Core–shell structure acrylamide copolymer grafted on nano-silica surface as an anti-calcium and anti-temperature fluid loss agent

Abstract

The copolymer (PAAN-SiO2) of acrylamide (AM), 2-acrylamido-2-methyl-1-propane sulfonic acid (AMPS), N-vinylpyrrolidone (NVP) and modified nano-silica (M-SiO2) was synthesized by free radical polymerization in a water solution. The composition, micro-morphology and thermal stability properties of PAAN-SiO2 were characterized by Fourier transform infrared spectroscopy, thermal gravity analysis and transmission electron microscopy (TEM). The results showed that AM, AMPS and NVP were successfully grafted onto the surface of M-SiO2 and formed a spherical core–shell structure copolymer.
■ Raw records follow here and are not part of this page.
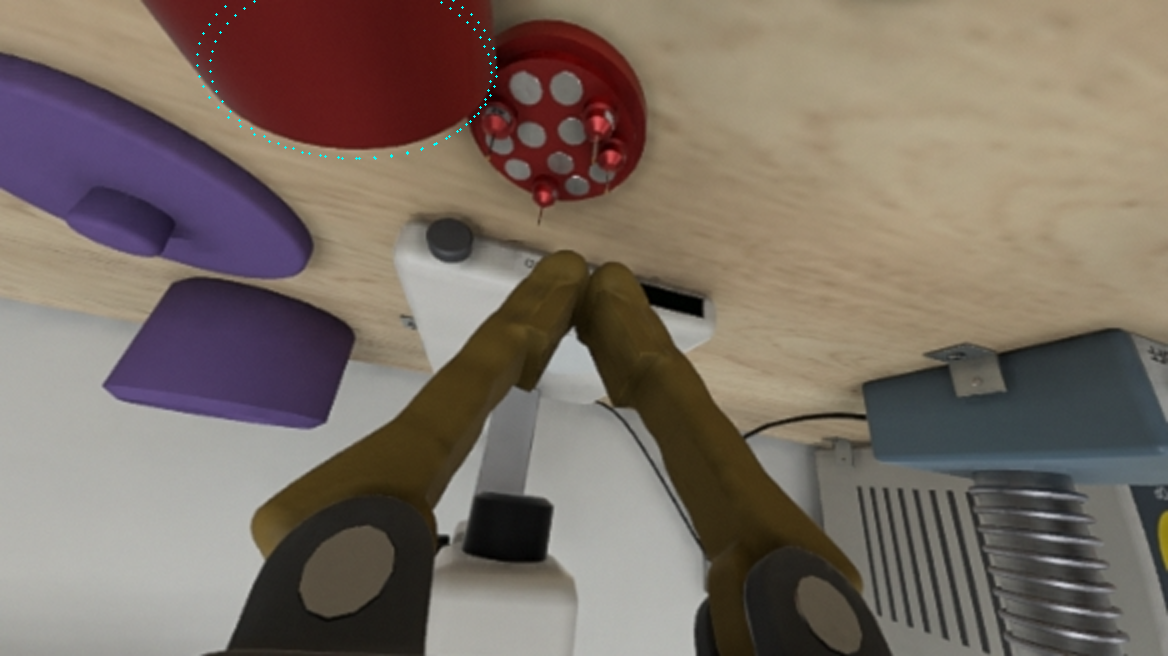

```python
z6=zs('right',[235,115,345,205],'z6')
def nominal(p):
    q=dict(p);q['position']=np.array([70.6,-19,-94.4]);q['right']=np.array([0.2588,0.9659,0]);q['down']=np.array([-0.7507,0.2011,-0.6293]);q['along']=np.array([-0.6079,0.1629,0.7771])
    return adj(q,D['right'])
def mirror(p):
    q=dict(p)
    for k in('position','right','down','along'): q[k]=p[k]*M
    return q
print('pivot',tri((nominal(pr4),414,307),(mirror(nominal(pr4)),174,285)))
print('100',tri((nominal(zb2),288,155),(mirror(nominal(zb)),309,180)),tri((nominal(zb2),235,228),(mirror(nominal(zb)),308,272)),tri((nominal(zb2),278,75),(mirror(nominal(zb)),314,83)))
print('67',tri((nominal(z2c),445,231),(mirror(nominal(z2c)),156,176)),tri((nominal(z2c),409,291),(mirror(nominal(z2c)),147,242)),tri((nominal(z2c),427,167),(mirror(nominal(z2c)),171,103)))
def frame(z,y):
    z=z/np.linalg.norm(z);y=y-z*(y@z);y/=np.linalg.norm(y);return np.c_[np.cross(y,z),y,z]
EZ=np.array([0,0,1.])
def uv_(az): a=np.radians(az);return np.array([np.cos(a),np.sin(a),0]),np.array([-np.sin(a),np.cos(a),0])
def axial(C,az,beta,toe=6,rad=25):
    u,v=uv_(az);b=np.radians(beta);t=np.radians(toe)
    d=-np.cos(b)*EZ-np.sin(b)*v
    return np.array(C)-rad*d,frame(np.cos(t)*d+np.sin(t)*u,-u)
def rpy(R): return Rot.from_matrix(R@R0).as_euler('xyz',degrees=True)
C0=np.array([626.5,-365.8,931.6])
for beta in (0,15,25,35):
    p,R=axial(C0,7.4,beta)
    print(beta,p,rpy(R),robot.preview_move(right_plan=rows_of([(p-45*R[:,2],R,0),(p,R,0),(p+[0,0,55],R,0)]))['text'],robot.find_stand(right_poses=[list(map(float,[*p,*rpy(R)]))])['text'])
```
A significant reduction in the filtration volume was achieved after PAAN-SiO2 added, and this phenomenon was even more pronounced after aging at the high temperature. The filtration volume of base slurry containing 2 wt% of calcium chloride after aging at 180 °C was reduced from 186 to 6 ml after adding 2 wt% of PAAN-SiO2, which exhibited a special property of anti-calcium contamination at high temperature. The interaction mechanism between PAAN-SiO2 and bentonite and calcium ions was analyzed by particle size analysis, scanning electron microscopy, TEM and X-ray diffraction. Because of the stretching of polymer chain under 180 °C that more amide, sulfonic acid groups and cyclic rigid groups were exposed and the strengthening of the connection between PAAN-SiO2 and clay prevents a large amount of ion exchange between Ca2+ and clay layers, reducing the agglomeration of clay. Meantime, the distribution of clay particles was more extensive and some particles with a size of 1–10 μm plugged the micro-nano-pores on the filter cake, and eventually the thin and compact filter cake was formed.